The White House and Justice Department did not immediately respond to requests by Reuters for comment.
News of the unsuccessful talks emerged as Exxon has come under pressure from some of its shareholders over its strategic direction.
Engine No. 1, an investment firm based in San Francisco, last week nominated four directors to Exxon’s board and is pushing the company to spend its cash better, preserve its dividend, and invest more in clean energy. Exxon is also in the crosshairs of hedge fund DE Shaw, which is pressuring the company to cut costs and improve performance.
Exxon reports fourth-quarter results on February 2. Chevron last week reported a surprise $11m fourth-quarter loss as low margins on fuel, acquisition costs and foreign currency effects overwhelmed improved drilling results.
Potential giant
A combined Exxon-Chevron would be eclipsed in size only by Saudi Aramco, which boasts a roughly $1.8 trillion market value and has previously pushed many US drillers to the financial brink by flooding the market with oil.
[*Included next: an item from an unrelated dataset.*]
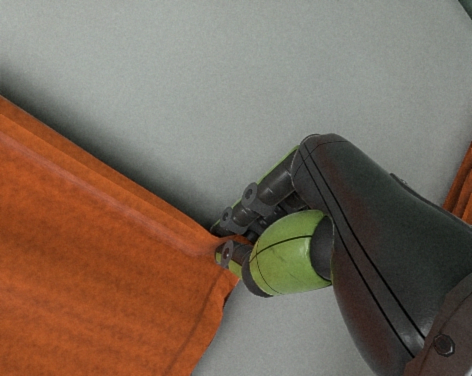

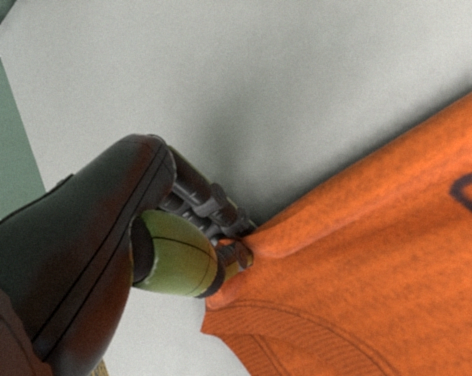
It also could be the largest corporate tie-up ever, depending on its structure. That distinction now belongs to the roughly $181bn purchase of German conglomerate Mannesmann AG by Vodafone AirTouch PLC in 2000, according to research firm Dealogic.
Such a deal would reunite the two largest descendants of John D Rockefeller’s Standard Oil monopoly, which was broken up by US regulators in 1911 and reshape the oil industry.
Despite inevitable antitrust concerns, Exxon and Chevron could argue that a merger would represent the US’s best shot at taking on the Saudi state-owned conglomerate and the world’s other largest state-backed oil producers, one of the sources told Reuters.
Last year’s Saudi-Russian oil price war, for instance, highlighted the vulnerability of US producers to foreign governments that can effectively dictate the price of crude by forcing energy companies they back to boost or cut output.
US oil companies each compete among one another and set their own varying production targets, with Washington having only a limited ability to intervene.Exxon and Chevron, with their powerful balance sheets, withstood turmoil in energy markets following the pandemic that forced some smaller independent oil and gas producers to file for bankruptcy protection.
Yet they also felt the pain. Demand for oil evaporated in early 2020 as governments imposed travel restrictions and stay-at-home orders to slow the COVID-19 pandemic’s spread.
At one point in April, the price of US West Texas Intermediate crude futures turned negative for the first time ever, signifying sellers needed to pay buyers to take the commodity off their hands. Prices have since rebounded to roughly $52 a barrel.
Exxon and Chevron have cut jobs over the past year. Exxon late last year left its dividend flat after boosting the shareholder payout each year since 1982.
In an interview with the Wall Street Journal discussing Chevron’s earnings last Friday, Wirth, who – like Exxon’s Woods – also serves as his company’s board chairman, said that consolidation could make the industry more efficient. He was speaking generally and not about a possible Exxon-Chevron merger.
“As for larger-scale things, it’s happened before,” Wirth told the newspaper, referring to the 1990s and early-2000s mega-mergers. “Time will tell.”